2000年ころにはアメリカ政府の意向で、ノーアクションレタールールが日本でも取り入れられ、具体的事例が発生しなくても、問い合わせがあれば行政の見解を示さなければならいというルールができているのだが、この事案での取り扱いについては確認していない。Google等が世界戦略の一環で本気を出して来れば、配車アプリ問題も貿易問題として大きく取り上げられかねないだけに、海外ではマスコミの注目を引くのであろう。

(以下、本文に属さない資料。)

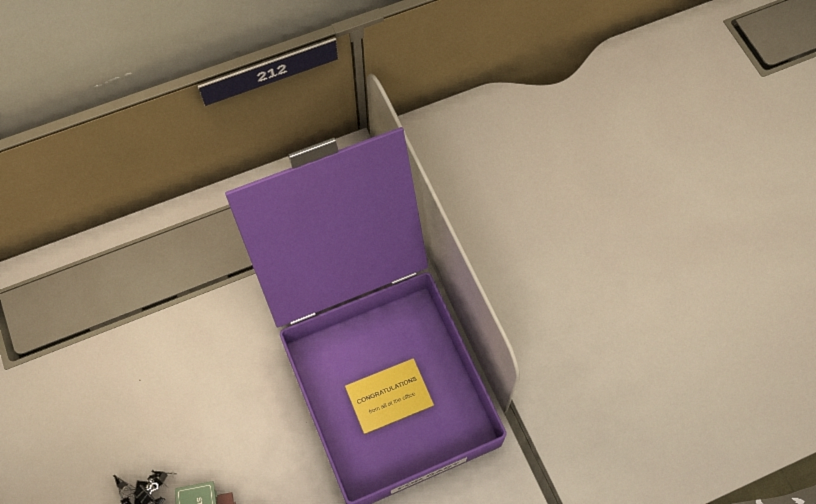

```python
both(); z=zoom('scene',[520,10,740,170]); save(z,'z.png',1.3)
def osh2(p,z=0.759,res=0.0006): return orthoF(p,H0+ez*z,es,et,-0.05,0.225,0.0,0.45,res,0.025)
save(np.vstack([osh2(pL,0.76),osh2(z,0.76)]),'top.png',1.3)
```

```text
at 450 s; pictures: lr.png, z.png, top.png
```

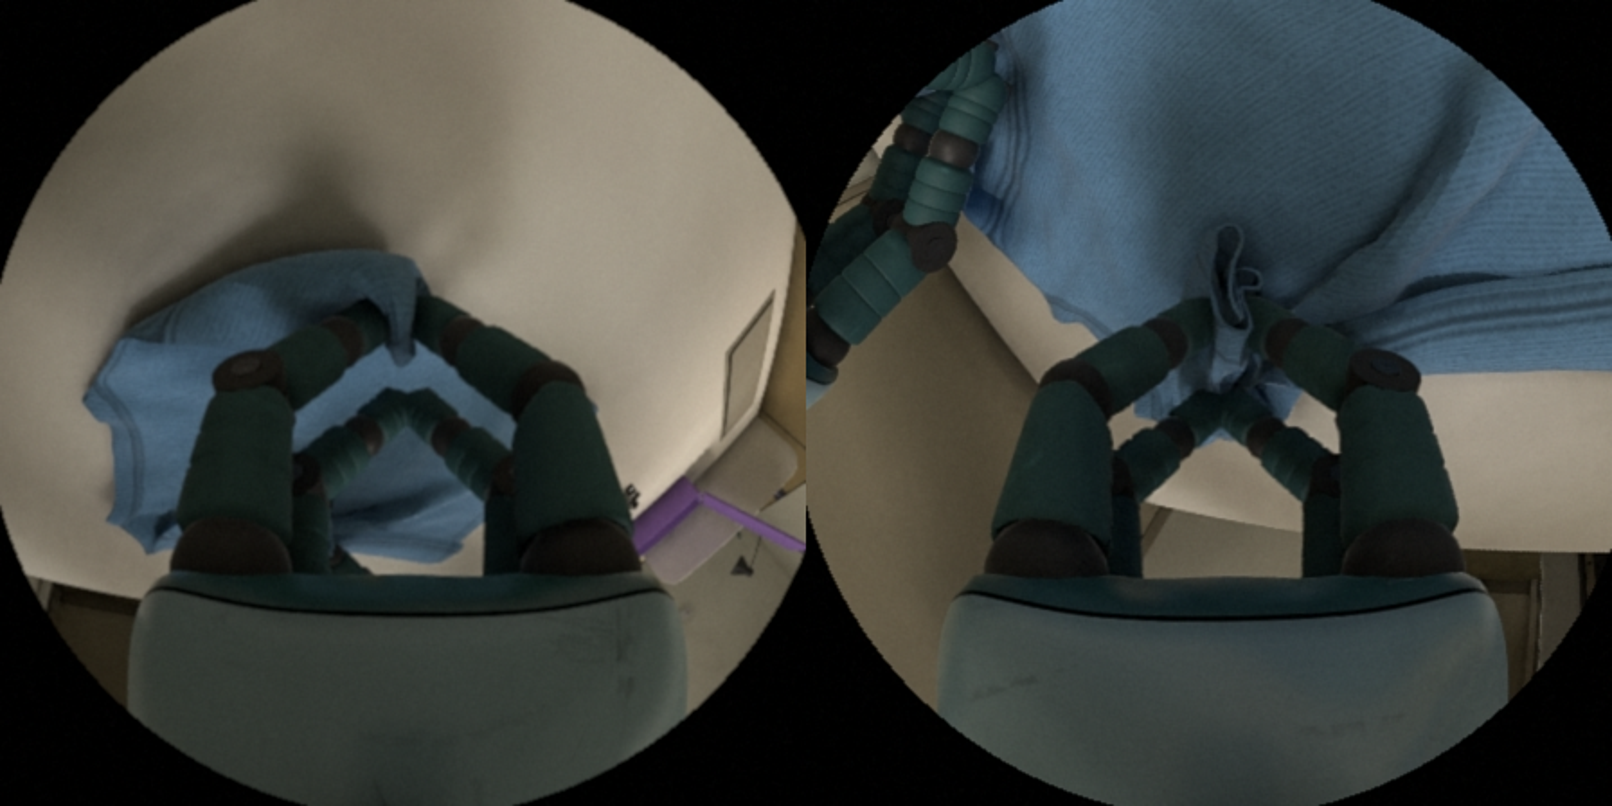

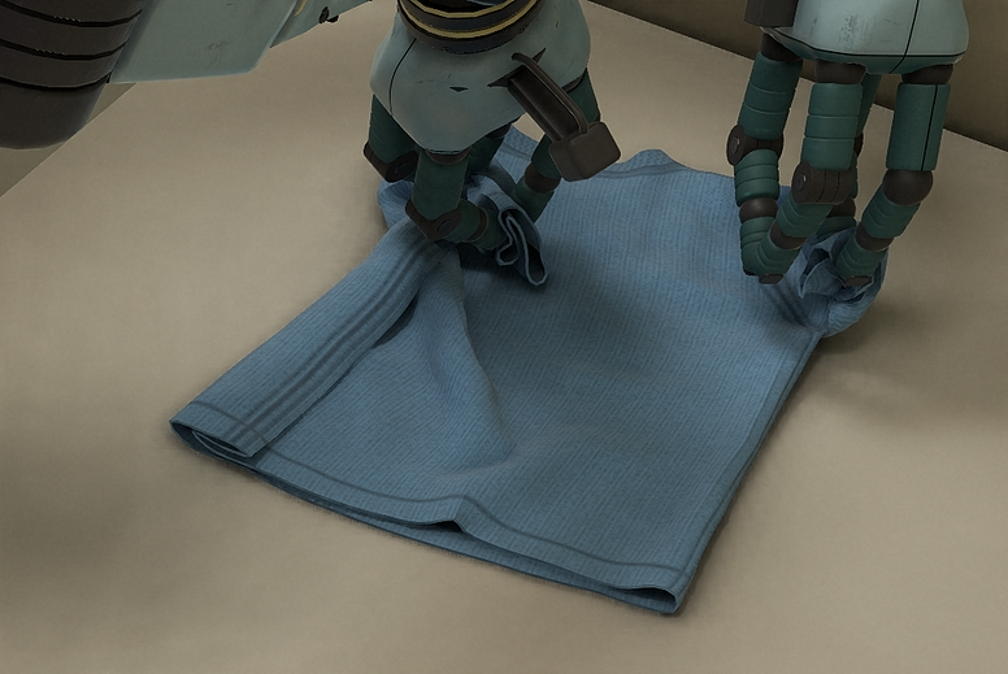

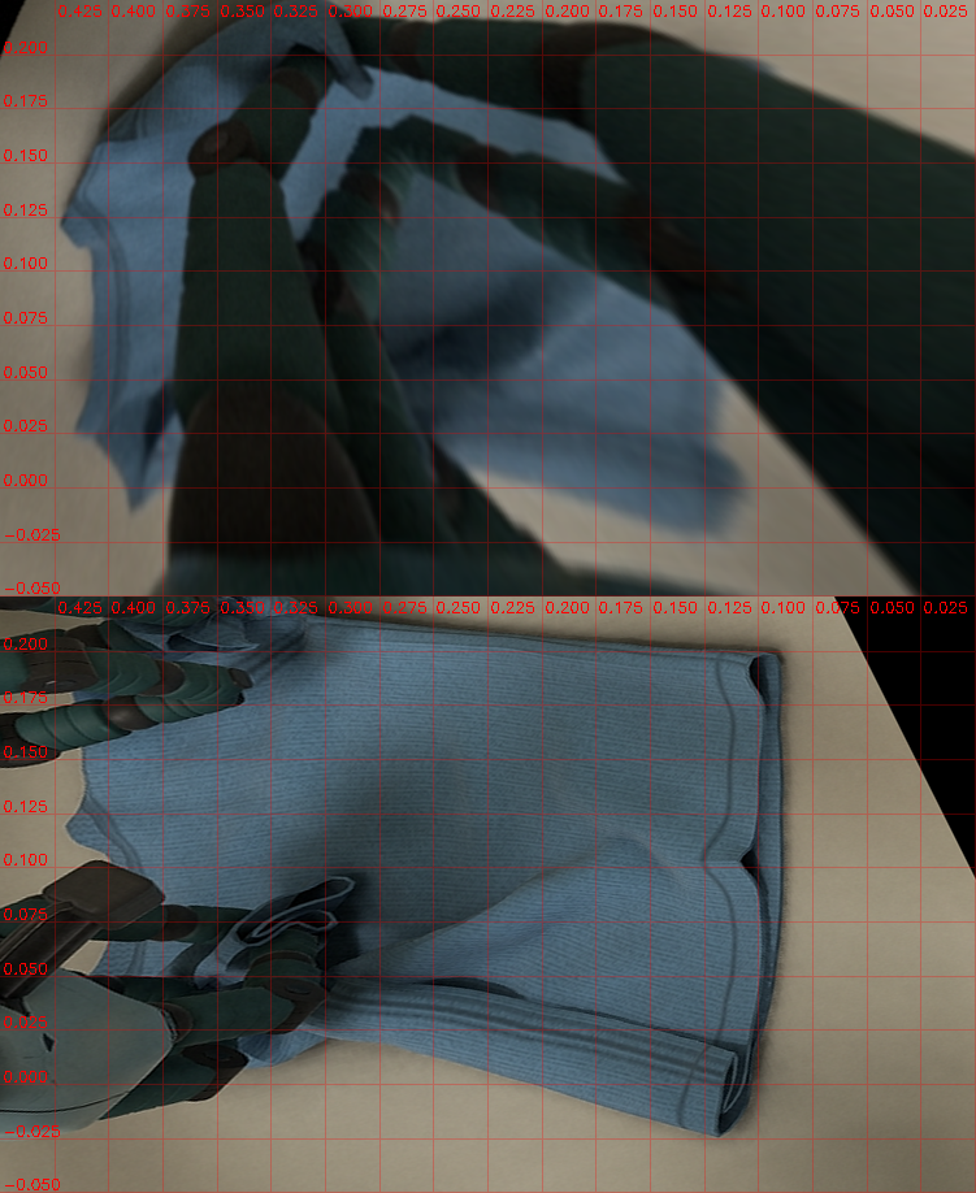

なお、福岡のUberの実験の問題点は、実験の先にあるビジョンが曖昧であることである。社会的に無償ということはあり得ず、民放やGoogle検索のビジネスモデルのように、広告収入で成立するといった展望が示されなければならない。現在、無償運送が成立しているのは、病院、ホテル旅館等の送迎に代表されるものであり、「間接的な対価」である治療費や宿泊料で賄われている。Uberも日本で無償運送を成立させたいのであれば、Googleタクシーのようなコンセプトを提示すべきである。また、無償運送ではなく、自家用車の有償運送事業実施のためのデータ収集であれば、現行制度では可能性の極めて少ない大都市で実験するのではなく、高齢者の多い地方の地域で行うべきではなかったかと思う。
3 電力改革
まず、3月21日に北星会(石川県出身者有志で集まる個人勉強会)で宇治則孝(元NTT副社長)氏の講演を聞いたばかりであったので、中島氏が引用する宇治氏の「競争がなかったのが、電力分野での技術革新を遅れさせた本当の理由ではないか」との指摘には同感させられた。中島氏によれば、直流が見直されているようである。家庭では、装置が働く最後の段階では直流であるいうのは妙に理解できる。パソコンの電力も最後は直流であるのは誰しも肌で触れているからわかる。直流方式の採用により、生産と消費を同時同量に制御しないですむことが、電力網の合理的ありかたの一つであるようである。そして生産と消費の分離のカギを握るのは蓄電技術であるようだ。電力の仕組みにインターネットの発想を取り込めるかがデジタルグリッドの発想の原点であり、未来社会は小型発電所が超分散する社会であるようだ。
4 原発
微妙な問題の原発について、この本の母体となっている未来技術経営(FTM)フォーラムの議長の村上憲郎氏は「結局は両者の主張は価値観の違いが背景にあって、実りをもたらさない神学論争に陥る」として「原発の是非の議論は禁止」されたことを紹介している。同時に「発・送電部門を分離すれば、原発は自然に消えてゆくのではないか」という観測があったことも紹介されている。競争が激しくなった発電会社に「原発」を維持できるのか、使用済み核燃料は取り扱いに多額のコストがかかる負の資産であるともされている。私も常々原発論議は最後はコスト論議になり、そのコスト計算の前提はどこまで安全確保に費用をかけるかという政治判断になると思っていたので、納得がいく結論であった。
そして最後に紹介したい点は、「日本にエネルギー資源はないというのは誤り」であえていえば「ある時代にコスト的に国際競争力を持つエネルギー資源がなかった」というのが真実、「日本は潜在的にはエネルギー資源大国」ということが書かれている点である。